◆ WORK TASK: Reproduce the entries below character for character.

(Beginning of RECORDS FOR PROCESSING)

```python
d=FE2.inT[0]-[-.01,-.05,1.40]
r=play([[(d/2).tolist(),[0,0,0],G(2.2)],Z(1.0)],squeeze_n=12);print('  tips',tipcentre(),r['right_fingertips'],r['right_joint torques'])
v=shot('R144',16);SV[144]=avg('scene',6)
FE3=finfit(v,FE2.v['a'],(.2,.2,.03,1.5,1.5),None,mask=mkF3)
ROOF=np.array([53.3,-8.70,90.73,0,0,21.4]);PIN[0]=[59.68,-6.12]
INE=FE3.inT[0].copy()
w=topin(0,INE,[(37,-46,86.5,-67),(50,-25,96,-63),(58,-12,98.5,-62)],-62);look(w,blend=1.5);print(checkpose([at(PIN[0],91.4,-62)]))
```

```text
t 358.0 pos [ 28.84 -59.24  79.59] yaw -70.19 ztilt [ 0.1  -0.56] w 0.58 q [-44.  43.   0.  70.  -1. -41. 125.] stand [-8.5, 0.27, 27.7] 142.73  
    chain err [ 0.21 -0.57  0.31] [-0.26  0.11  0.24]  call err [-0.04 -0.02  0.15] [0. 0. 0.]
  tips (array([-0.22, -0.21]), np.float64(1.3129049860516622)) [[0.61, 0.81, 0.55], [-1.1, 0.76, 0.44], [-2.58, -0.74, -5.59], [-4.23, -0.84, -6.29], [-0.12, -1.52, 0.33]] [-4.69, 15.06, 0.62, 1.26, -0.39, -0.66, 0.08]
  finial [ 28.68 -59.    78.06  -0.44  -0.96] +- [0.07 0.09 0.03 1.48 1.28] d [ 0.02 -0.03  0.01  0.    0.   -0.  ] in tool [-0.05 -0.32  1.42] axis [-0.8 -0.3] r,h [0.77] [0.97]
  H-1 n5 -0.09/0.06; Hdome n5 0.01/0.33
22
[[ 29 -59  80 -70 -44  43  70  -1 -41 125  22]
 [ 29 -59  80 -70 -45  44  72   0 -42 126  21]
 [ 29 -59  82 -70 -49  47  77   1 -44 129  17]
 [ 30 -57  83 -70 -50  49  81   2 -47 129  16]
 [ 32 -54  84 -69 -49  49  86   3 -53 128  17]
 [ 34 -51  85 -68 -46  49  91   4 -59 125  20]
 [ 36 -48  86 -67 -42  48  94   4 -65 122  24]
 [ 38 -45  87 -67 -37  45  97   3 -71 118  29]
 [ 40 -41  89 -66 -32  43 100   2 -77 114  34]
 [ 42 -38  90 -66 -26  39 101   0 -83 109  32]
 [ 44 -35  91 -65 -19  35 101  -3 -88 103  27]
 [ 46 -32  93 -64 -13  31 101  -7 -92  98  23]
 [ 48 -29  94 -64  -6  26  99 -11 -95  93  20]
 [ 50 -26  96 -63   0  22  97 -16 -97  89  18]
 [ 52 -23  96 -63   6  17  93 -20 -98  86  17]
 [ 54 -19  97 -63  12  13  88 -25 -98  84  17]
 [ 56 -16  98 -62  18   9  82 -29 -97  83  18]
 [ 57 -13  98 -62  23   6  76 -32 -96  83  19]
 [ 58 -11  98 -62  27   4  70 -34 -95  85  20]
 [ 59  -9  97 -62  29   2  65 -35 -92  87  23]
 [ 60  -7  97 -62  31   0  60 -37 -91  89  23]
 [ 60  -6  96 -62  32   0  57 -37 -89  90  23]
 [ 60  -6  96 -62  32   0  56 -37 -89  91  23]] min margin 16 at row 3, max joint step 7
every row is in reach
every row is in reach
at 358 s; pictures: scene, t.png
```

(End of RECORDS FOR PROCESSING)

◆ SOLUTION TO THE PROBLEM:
```python
d=FE2.inT[0]-[-.01,-.05,1.40]
r=play([[(d/2).tolist(),[0,0,0],G(2.2)],Z(1.0)],squeeze_n=12);print('  tips',tipcentre(),r['right_fingertips'],r['right_joint torques'])
v=shot('R144',16);SV[144]=avg('scene',6)
FE3=finfit(v,FE2.v['a'],(.2,.2,.03,1.5,1.5),None,mask=mkF3)
ROOF=np.array([53.3,-8.70,90.73,0,0,21.4]);PIN[0]=[59.68,-6.12]
INE=FE3.inT[0].copy()
w=topin(0,INE,[(37,-46,86.5,-67),(50,-25,96,-63),(58,-12,98.5,-62)],-62);look(w,blend=1.5);print(checkpose([at(PIN[0],91.4,-62)]))
```

```text
t 358.0 pos [ 28.84 -59.24  79.59] yaw -70.19 ztilt [ 0.1  -0.56] w 0.58 q [-44.  43.   0.  70.  -1. -41. 125.] stand [-8.5, 0.27, 27.7] 142.73  
    chain err [ 0.21 -0.57  0.31] [-0.26  0.11  0.24]  call err [-0.04 -0.02  0.15] [0. 0. 0.]
  tips (array([-0.22, -0.21]), np.float64(1.3129049860516622)) [[0.61, 0.81, 0.55], [-1.1, 0.76, 0.44], [-2.58, -0.74, -5.59], [-4.23, -0.84, -6.29], [-0.12, -1.52, 0.33]] [-4.69, 15.06, 0.62, 1.26, -0.39, -0.66, 0.08]
  finial [ 28.68 -59.    78.06  -0.44  -0.96] +- [0.07 0.09 0.03 1.48 1.28] d [ 0.02 -0.03  0.01  0.    0.   -0.  ] in tool [-0.05 -0.32  1.42] axis [-0.8 -0.3] r,h [0.77] [0.97]
  H-1 n5 -0.09/0.06; Hdome n5 0.01/0.33
22
[[ 29 -59  80 -70 -44  43  70  -1 -41 125  22]
 [ 29 -59  80 -70 -45  44  72   0 -42 126  21]
 [ 29 -59  82 -70 -49  47  77   1 -44 129  17]
 [ 30 -57  83 -70 -50  49  81   2 -47 129  16]
 [ 32 -54  84 -69 -49  49  86   3 -53 128  17]
 [ 34 -51  85 -68 -46  49  91   4 -59 125  20]
 [ 36 -48  86 -67 -42  48  94   4 -65 122  24]
 [ 38 -45  87 -67 -37  45  97   3 -71 118  29]
 [ 40 -41  89 -66 -32  43 100   2 -77 114  34]
 [ 42 -38  90 -66 -26  39 101   0 -83 109  32]
 [ 44 -35  91 -65 -19  35 101  -3 -88 103  27]
 [ 46 -32  93 -64 -13  31 101  -7 -92  98  23]
 [ 48 -29  94 -64  -6  26  99 -11 -95  93  20]
 [ 50 -26  96 -63   0  22  97 -16 -97  89  18]
 [ 52 -23  96 -63   6  17  93 -20 -98  86  17]
 [ 54 -19  97 -63  12  13  88 -25 -98  84  17]
 [ 56 -16  98 -62  18   9  82 -29 -97  83  18]
 [ 57 -13  98 -62  23   6  76 -32 -96  83  19]
 [ 58 -11  98 -62  27   4  70 -34 -95  85  20]
 [ 59  -9  97 -62  29   2  65 -35 -92  87  23]
 [ 60  -7  97 -62  31   0  60 -37 -91  89  23]
 [ 60  -6  96 -62  32   0  57 -37 -89  90  23]
 [ 60  -6  96 -62  32   0  56 -37 -89  91  23]] min margin 16 at row 3, max joint step 7
every row is in reach
every row is in reach
at 358 s; pictures: scene, t.png
```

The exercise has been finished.